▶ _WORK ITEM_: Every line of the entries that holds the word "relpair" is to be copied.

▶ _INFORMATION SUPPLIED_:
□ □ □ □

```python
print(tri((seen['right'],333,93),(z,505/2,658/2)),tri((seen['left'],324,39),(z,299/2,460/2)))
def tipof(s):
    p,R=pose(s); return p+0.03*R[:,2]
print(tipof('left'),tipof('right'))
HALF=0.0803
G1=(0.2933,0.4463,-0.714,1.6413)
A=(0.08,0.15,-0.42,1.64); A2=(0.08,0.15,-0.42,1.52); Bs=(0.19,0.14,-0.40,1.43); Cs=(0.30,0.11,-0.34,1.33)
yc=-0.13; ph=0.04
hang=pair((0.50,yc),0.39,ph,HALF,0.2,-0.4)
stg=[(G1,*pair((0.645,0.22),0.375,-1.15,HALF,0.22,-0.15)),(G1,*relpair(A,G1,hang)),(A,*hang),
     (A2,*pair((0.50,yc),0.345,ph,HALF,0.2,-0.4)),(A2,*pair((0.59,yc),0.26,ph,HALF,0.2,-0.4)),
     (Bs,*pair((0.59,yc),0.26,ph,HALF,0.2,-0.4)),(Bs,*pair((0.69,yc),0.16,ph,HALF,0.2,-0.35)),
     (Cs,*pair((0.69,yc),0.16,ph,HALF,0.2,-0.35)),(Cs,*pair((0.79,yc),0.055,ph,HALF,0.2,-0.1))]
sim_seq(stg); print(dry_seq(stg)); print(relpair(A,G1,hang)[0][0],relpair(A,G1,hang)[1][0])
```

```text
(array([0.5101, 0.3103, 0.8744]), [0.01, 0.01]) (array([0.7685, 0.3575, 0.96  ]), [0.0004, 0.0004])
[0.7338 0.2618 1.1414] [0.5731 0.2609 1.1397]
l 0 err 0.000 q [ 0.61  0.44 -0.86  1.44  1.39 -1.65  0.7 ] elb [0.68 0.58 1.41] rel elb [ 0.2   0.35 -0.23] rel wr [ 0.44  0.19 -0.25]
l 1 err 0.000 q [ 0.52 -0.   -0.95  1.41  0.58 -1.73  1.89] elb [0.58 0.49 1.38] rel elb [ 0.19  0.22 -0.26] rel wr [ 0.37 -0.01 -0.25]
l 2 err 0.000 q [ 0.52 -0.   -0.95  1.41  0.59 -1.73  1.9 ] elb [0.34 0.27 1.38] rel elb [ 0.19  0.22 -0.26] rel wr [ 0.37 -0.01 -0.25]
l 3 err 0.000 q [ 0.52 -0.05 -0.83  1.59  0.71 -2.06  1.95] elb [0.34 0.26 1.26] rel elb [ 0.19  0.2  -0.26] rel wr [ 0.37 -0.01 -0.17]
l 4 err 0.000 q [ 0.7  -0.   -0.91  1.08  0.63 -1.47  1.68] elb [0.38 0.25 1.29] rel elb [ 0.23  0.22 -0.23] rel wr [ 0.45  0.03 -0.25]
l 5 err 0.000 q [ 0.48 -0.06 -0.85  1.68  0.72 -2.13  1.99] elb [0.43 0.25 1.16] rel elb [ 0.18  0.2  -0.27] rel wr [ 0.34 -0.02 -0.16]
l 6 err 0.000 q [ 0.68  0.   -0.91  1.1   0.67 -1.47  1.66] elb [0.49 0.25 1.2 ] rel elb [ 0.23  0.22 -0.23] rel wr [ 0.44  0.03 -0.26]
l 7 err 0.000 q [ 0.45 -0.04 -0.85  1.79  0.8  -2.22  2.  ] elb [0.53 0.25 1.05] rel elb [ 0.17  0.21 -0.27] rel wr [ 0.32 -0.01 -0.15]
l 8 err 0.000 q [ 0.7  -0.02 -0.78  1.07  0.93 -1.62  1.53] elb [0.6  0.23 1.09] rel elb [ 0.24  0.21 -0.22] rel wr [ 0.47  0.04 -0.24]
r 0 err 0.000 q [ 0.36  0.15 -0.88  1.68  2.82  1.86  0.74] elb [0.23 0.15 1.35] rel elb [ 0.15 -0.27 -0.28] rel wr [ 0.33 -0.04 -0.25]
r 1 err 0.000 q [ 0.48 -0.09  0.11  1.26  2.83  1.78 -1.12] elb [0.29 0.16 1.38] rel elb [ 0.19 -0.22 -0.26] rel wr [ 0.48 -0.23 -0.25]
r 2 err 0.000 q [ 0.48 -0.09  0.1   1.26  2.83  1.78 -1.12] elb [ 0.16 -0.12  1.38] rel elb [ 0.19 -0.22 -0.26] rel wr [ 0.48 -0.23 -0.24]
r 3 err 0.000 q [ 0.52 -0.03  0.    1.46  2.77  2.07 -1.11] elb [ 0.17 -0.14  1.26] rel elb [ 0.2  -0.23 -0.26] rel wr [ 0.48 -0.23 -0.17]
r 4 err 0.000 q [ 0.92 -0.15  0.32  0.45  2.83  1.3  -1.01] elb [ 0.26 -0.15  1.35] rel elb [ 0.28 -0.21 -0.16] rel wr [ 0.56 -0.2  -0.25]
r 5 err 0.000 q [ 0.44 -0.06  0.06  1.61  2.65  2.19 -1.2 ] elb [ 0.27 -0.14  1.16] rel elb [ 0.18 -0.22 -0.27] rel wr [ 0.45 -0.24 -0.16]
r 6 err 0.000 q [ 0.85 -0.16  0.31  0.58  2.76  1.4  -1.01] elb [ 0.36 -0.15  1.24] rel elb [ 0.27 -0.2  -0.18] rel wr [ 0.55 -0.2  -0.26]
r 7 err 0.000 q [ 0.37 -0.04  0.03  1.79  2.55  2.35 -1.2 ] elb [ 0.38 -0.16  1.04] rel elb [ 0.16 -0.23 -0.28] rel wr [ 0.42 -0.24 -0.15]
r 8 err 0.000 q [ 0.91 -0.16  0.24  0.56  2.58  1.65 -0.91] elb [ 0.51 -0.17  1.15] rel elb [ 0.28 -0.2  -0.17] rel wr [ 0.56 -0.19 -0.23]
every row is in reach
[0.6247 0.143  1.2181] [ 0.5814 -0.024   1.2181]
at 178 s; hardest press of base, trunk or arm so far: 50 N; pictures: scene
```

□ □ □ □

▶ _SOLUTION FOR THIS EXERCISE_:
stg=[(G1,*pair((0.645,0.22),0.375,-1.15,HALF,0.22,-0.15)),(G1,*relpair(A,G1,hang)),(A,*hang),
sim_seq(stg); print(dry_seq(stg)); print(relpair(A,G1,hang)[0][0],relpair(A,G1,hang)[1][0])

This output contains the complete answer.